What is IGZO Technology?
IGZO (Indium Gallium Zinc Oxide) is not a new type of "display panel" (like OLED or LCD). Instead, it is an advanced **backplane material technology** used inside the screen.
Regardless of the display panel type, millions of microscopic switches are required behind the scenes to control the brightness and color of each pixel. These switches are called TFTs (Thin-Film Transistors). IGZO is a next-generation metal oxide semiconductor used to manufacture these high-efficiency switches.
4 Core Advantages of IGZO
Extreme Power Saving
Features incredibly low leakage current. When the screen image is static (e.g., reading an e-book), the refresh rate drops from 60Hz to 1Hz, slashing static power consumption by over 80%.
Ultra-High Resolution
With electron mobility 20 to 50 times faster than traditional silicon, transistors can be made drastically smaller, allowing 4K/8K high-ppi displays to fit into smaller form factors effortlessly.
High Refresh Rate
Benefiting from rapid electron speeds, panel response times are significantly shortened, perfectly driving high-end 120Hz, 240Hz, or even higher gaming-grade displays.
Noise-Free Touch
When freezing the refresh rate on a static screen, electromagnetic noise drops to near zero. This enables touch sensors to capture incredibly precise lines and strokes from styluses like the Apple Pencil.
Backplane Technology Comparison
| Type | Electron Mobility (Speed) | Manufacturing Cost | Primary Applications |
|---|---|---|---|
| a-Si (Amorphous Silicon) | Slow (Baseline: 1) | Lowest | Budget TVs, entry-level laptops, standard office monitors |
| IGZO (Oxide) | Medium-High (20 - 50) | Moderate / Reasonable | iPads, high-end laptops (e.g., MacBook), premium gaming monitors, large OLED TVs |
| LTPS (Low-Temp Polysilicon) | Extremely Fast (100+) | Highest | Flagship smartphones (small OLEDs), high-end automotive displays |
Who invented IGZO, and who uses it most today?
This material was originally discovered by Professor Hideo Hosono's team at the Tokyo Institute of Technology. Later, Japan's Sharp pioneered its commercialization and overcame mass production bottlenecks.

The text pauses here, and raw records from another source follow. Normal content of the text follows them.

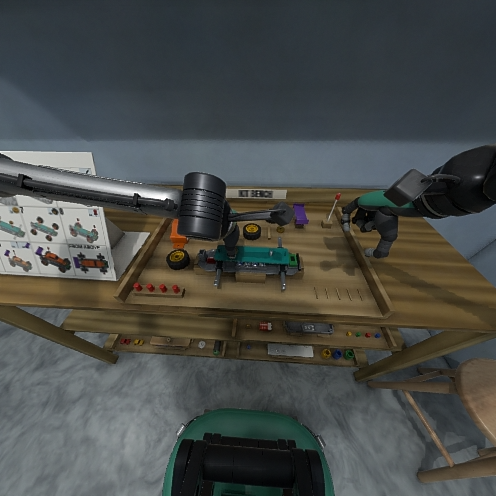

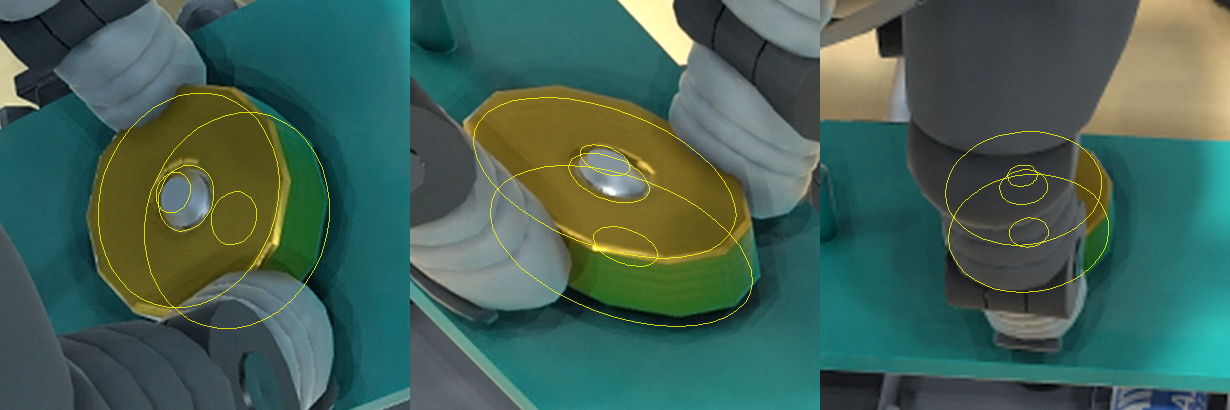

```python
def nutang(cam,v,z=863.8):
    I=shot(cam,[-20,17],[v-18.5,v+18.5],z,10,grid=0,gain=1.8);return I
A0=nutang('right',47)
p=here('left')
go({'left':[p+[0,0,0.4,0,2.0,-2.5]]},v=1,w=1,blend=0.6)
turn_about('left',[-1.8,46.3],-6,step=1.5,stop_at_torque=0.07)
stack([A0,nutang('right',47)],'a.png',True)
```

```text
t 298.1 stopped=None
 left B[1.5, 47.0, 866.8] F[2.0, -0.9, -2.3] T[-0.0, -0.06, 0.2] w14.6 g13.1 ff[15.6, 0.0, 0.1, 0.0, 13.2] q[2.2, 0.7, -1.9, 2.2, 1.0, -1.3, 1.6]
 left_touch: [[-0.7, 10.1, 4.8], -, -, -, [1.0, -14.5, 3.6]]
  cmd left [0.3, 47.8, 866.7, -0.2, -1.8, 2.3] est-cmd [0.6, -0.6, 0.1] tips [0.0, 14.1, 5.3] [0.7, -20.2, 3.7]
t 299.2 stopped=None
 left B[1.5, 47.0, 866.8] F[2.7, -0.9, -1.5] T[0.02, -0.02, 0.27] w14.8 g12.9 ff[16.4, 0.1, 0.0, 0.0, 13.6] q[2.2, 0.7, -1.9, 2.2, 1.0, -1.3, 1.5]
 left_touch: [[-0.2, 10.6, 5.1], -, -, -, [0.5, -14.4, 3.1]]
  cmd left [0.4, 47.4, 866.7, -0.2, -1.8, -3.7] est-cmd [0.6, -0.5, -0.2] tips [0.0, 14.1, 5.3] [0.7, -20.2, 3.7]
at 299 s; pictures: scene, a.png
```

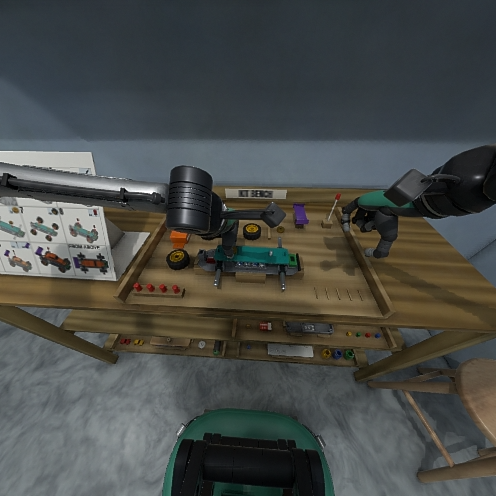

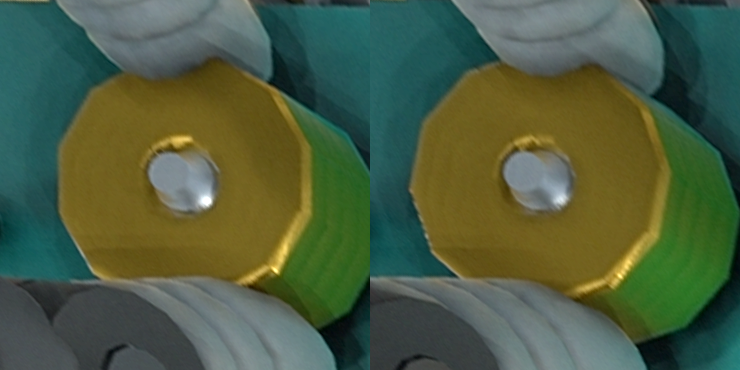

Today, Apple is a major proponent of the technology, implementing it widely across its premium lineup.
Since LTPS is even faster, why not use it for all screens?
The main constraints are cost and scalability. The laser annealing process required for LTPS is highly complex and hard to scale uniformly to large sizes (e.g., screens larger than 10 inches), making it prohibitively expensive. IGZO provides a golden middle ground, delivering premium performance for medium-to-large displays at a scalable manufacturing cost.